The reason is that if you are a regular consumer of porn, and of Casting Couch porn in particular, and you see an “experienced” actress in a Casting Couch video, the illusion is shattered. It’s akin to a professional wrestler hanging out with his rival for lunch, revealing that the feud between them is fake. Most adult enjoyers of porn/wrestling “know” on some level that what they’re watching is fake. But it’s easier to immerse yourself in the fantasy if the kayfabe is maintained. And so the performers are expected to maintain the kayfabe. If they violate that social norm, the viewers become upset, which means less consumption and thus less profits.
And so when a woman expresses interest in become a porn actress, the casting agent or the producer has a strong financial and logistical incentive to have her perform a Casting Couch porn as her first gig: There’s a limited supply of actresses that can play the role. Any actress that has already done porn previously is risky (because a viewer might recognize her from her earlier work), so you want someone new to the industry. Symmetrically, once an actress has done a Casting Couch scene, you can’t use her again for that type of scene, especially if she goes on to become very popular.
And so we have hyperstition: There’s the fictional idea that this particular woman “needs” to do casting couch porn before she can become a “real” porn actress, and the socio-mechanics of the incentive structures make it so that this fictional idea becomes reality.
III.
I became fascinated with the idea after hearing Sophia Locke’s description of this phenomenon. She didn’t use the term “hyperstition”. Instead, after hearing her description, I tried to find more examples of the phenomena, and I found some, and eventually stumbled upon the term coined by Land.
I’m trying to come up with a model for explaining why some ideas are hyperstitious and others are not. I’ve got some ideas, but I’m not super solidly confident on them, so I’d love some feedback and further collaborative development. I think there are three primary components to a hyperstition:
Kayfabe Equilibrium: There exists a (large?) group of people that benefits as long as nobody calls the bluff. That means the participants tend to either stay (willfully or unwittingly) ignorant, or if they “know”, they choose to “play along” anyway.
Performative Belief-Acts: This is a reference to “performative utterances“ from philosophy of language and speech-acts theory. A “performative utterance“ or a “speech-act” refers to the situation where someone says something, and by saying that thing, they have changed social-reality. The prototypical example is when a priest says “I hereby declare you man and wife.” The thing that actually made them man and wife was the priest performing that utterance. Here, “Performative Belief-Acts” refer to the phenomena where if you act “as if” something were true, this actually causes it to become “more true”. An example of this is “acting as if a given form of currency (e.g. dollar bills) has value”. A non-example of this is “acting as if you can fly by flapping your arms”.

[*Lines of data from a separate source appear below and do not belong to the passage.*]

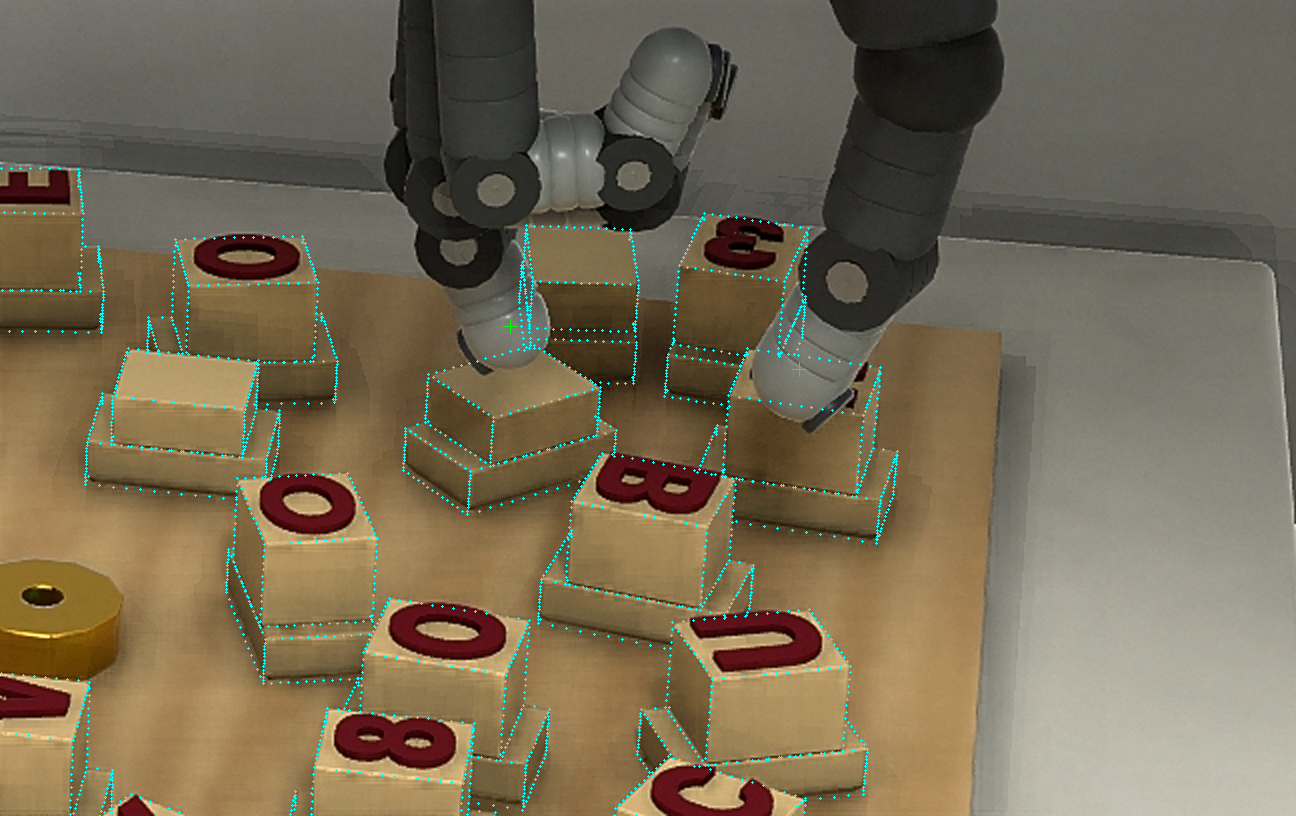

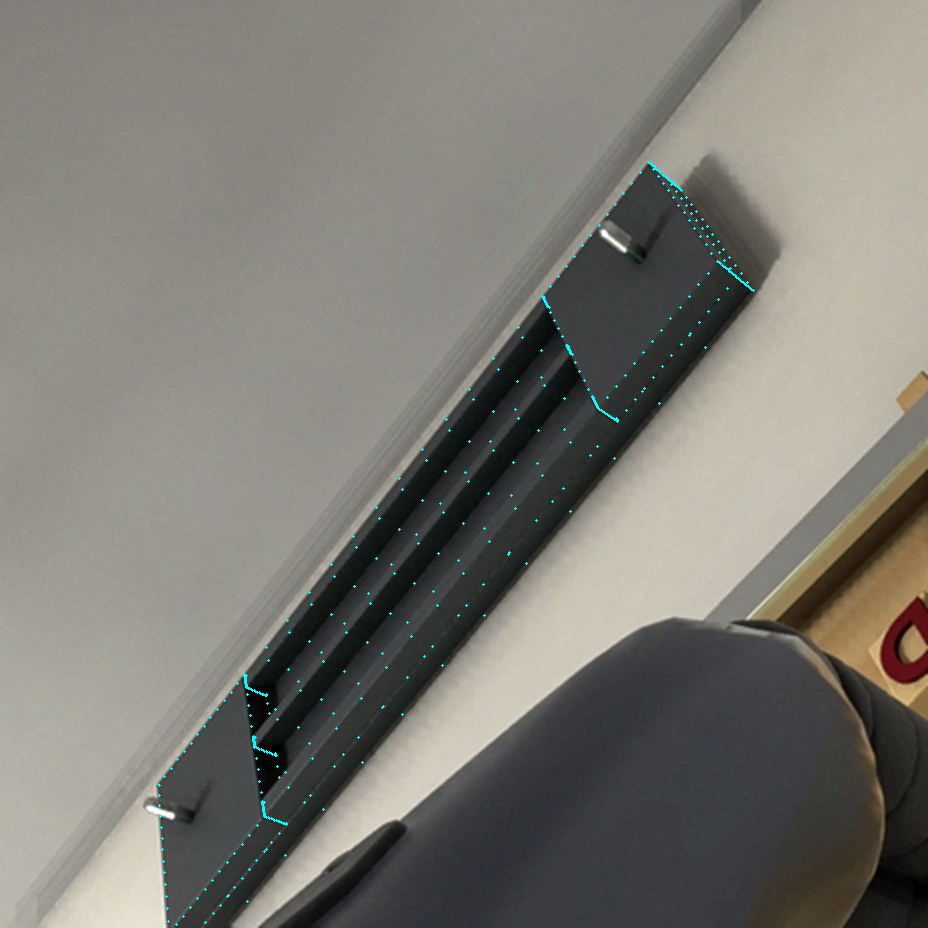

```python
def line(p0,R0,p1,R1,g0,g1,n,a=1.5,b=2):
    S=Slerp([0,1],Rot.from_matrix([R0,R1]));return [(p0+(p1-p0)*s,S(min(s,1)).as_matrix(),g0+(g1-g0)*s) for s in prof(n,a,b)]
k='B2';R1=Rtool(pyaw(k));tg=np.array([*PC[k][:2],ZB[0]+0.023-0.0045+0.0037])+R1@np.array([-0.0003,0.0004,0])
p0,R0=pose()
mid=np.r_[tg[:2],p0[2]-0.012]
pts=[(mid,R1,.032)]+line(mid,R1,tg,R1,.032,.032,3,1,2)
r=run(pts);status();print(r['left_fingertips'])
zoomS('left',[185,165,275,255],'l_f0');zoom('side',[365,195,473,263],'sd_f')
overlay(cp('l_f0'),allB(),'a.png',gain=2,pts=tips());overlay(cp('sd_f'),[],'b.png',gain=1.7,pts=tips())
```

Resource Flywheel: Some sort of valuable resource, often social-proof but can also be financial, for which a critical mass needs to be maintained to fuel the socio-incentive structures.
It’s unclear to me which ones are necessary and which ones are sufficient. Perhaps there are actually three subtypes of hyperstition, with the possibility of overlaps. And of course, it’s also possible that I’m missing some aspects.
It’s also not clear to me how hyperstitions come into being in the first place. Right now, my mental model is that they occur randomly, like the random mutations in natural selection. Society is constantly generating new ideas. Most of them are not hyperstitious. Some of them are, but for whatever reason, the environment isn’t right for them to take off and so they die. But every so often, the environment is just right, and the random idea manages to bootstrap itself into self-sustainability and reshapes social reality in some way.
IV.
I listed the Casting Couch porn genre as an example of hyperstition. What are some other examples?
Cyberpunk
This was once an entirely fictional aesthetic invented by 1990s scifi authors like William Gibson. While there is some degree of “prediction” going on, there is also some degree of direct causation. Today’s tech entrepreneurs and venture capitalists are disproportionately scifi nerds, and they tend to invent and fund the technologies that inspired them during their childhood dreams.
Note that it is not a tautological given that society’s childhood dreams will eventually become social reality. Noah Smith wrote an excellent article describing how the scifi of other generations didn’t come true, e.g. the Buck Rogers cowboys-in-space aesthetic never came to fruition. There are a few rich influencers (Bezos, Musk) who are moving space travel tech forward, but for whatever reason, they haven’t hit the critical mass resource flywheel necessary to make this fiction become a reality the way that cyberpunk has.
COVID Toilet Paper
Without the mechanics of hyperstition, there was no reason that there would have been any toilet paper shortage in North America during COVID.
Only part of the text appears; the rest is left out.